Een baby hoort bij haar moeder.

Is dit het dan denk ik, terwijl ik eindelijk de afstand tussen mij en mijn dochter verklein. Moet ik loslaten? Loslaten van mijn visie. Loslaten van mijn angst dat ze onveilig hecht. Loslaten om koste wat het kost bij haar te zijn. Kan ik dat? Wil ik dat? Het liefste haal ik haar op en neem ik haar mee naar huis. Een baby hoort bij haar moeder.

Experts

Ik zie dat kleine meisje voor mij in dat babybedje in die grote steriele ziekenhuiskamer en begin opnieuw te snikken. Ik heb het gevoel dat ik mijn verstand verlies. Dat ik mijn haren uit mijn hoofd ga trekken van verdriet. Als ik er nu op kon vertrouwen dat de artsen mij serieus nemen en werkelijk koemelkallergie als ware oorzaak van haar reflux gaan onderzoeken, dan kan ik nog enigszins vrede hebben met de situatie. Maar dat vertrouwen is er niet. Zeker niet sinds ze mij de laatste keer een slaapplan als redmiddel hebben voorgeschoteld.

In de avond word ik door de pedagogisch medewerker aangesproken. “Het lijkt me beter om naar huis te gaan en je rust te pakken. We doen dit immers ook om de ouders te ontlasten”, zegt ze met enige dwang in haar stem. Ik vertel haar dat ik zoveel mogelijk bij mijn dochter wil zijn en dat ik toch echt niet in staat ben om te rusten thuis. Sterker nog ik trek mijn haren uit mijn hoofd. De blik van de pedagogisch medewerker spreekt boekdelen. Of ik misschien met een maatschappelijk werker wil praten?! Steeds meer ervaar ik dat onze opvattingen van elkaar verschillen en ik voel mij erg alleen in het grote ziekenhuis.

Ze benadrukt nog wel dat ik een moeder ben met wel erg veel moedergevoel.

Openbaring

De volgende dag word ik wakker en zie ik het glashelder. Vandaag halen we haar op. Geen dag langer meer! Anders moet ik op de paaz-afdeling worden opgenomen en dan zijn we nog veel verder van huis. Mijn man sputtert eerst nog wat tegen uit angst voor dat wat het met ons gezin kan doen. Echter, ik verzeker hem ervan dat ik dit met een heldere geest besluit. I can see clearly now the rain has gone! Hij ziet mijn vastberadenheid en kent mij nu lang genoeg, deze moeder accepteert geen nee. Een flinke vent die mij nu tegenhoudt.

We rijden samen met onze zoon naar het ziekenhuis.
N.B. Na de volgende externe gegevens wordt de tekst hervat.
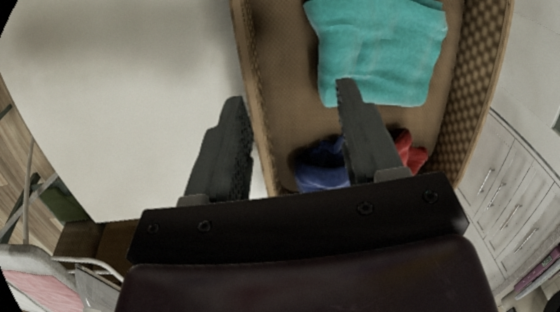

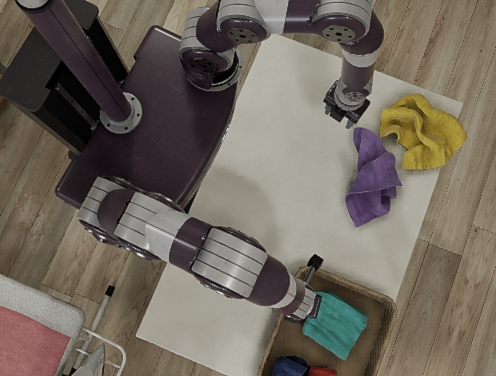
We vragen ons sterk af hoe de arts en pedagogisch medewerker zullen reageren, maar in mijn hoofd heb ik het hele verhaal al klaar.

Moedergevoel

Daar ligt ze dan, onze kleine schat. Ze is veranderd na drie dagen. Ik zie het in haar ogen. Niemand ziet dat behalve ik. Snel trek ik haar uit haar bedje, ondanks de reglementen. “We nemen je weer mee naar huis lieve schat”. Ik druk haar stevig tegen mij aan en voel dat het goed is.

Ik heb mijn moederinstinct weer teruggevonden.
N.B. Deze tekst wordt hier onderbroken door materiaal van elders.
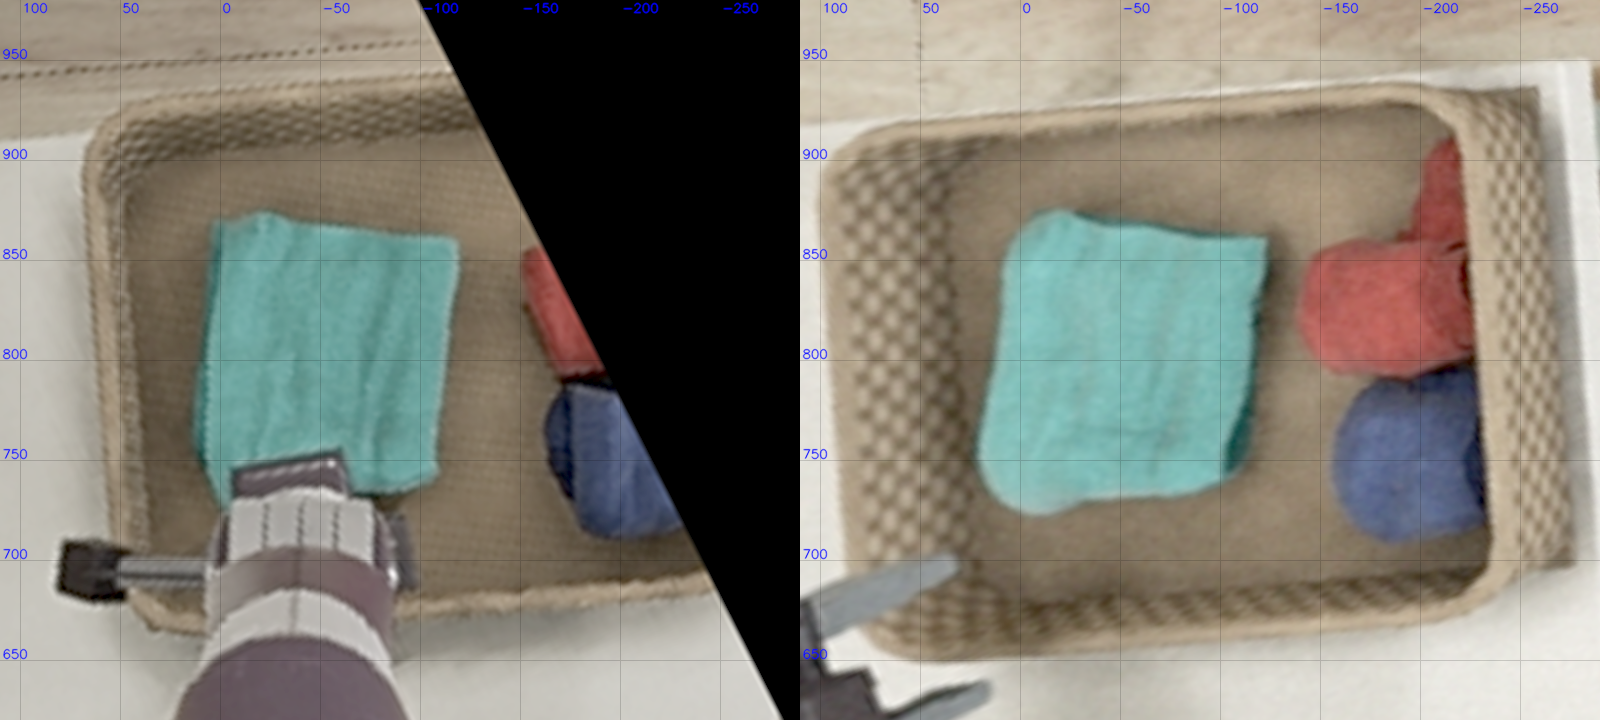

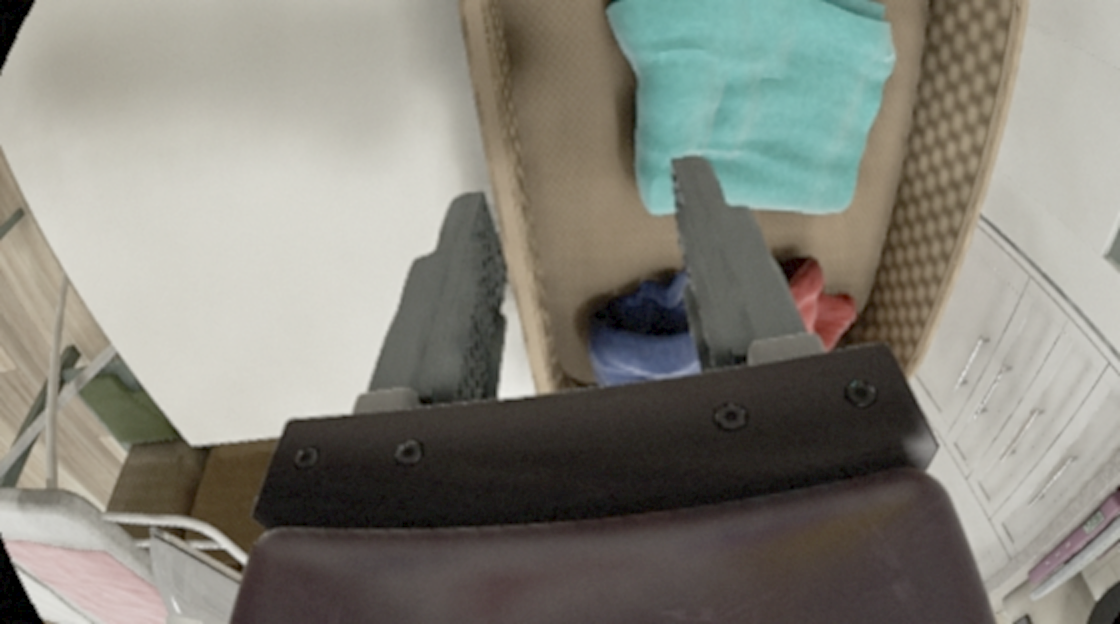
Verbouwereerd komt de pedagogisch medewerker binnen, maar ik geloof dat ze het al ziet. Veel hoeven we niet uit te leggen. Ze benadrukt nog wel dat ik een moeder ben met wel erg veel moedergevoel. Alsof zoiets te meten is. Ik verbaas mij dat ik kennelijk geen ‘doorsnee moeder’ ben in haar ogen.

Ik voel me trots en rijk als we in de auto terugrijden met twee kinderen op de achterbank. Trots dat we hebben gevochten voor onze dochter en ondanks elk medisch advies ons gevoel bleven volgen. De opname was een eye opener voor ons. Helaas geen erkenning binnen het medische circuit, maar mijn gezonde verstand en bovenal mijn moederinstinct heb ik weer teruggevonden.

Roze wolk

Wat een bijzondere reis maken we zo samen, lieve kleine schat. Geen reis op een mooie roze wolk, maar wel een die mij in staat stelt de energetische verbinding tussen jou en mij te versterken. De antwoorden die heb ik niet van de artsen nodig. Ik hoef alleen maar goed naar jou te luisteren en te vertrouwen op mijn intuïtie.

Ik hoef alleen maar goed naar jou te luisteren en te vertrouwen op mijn intuïtie.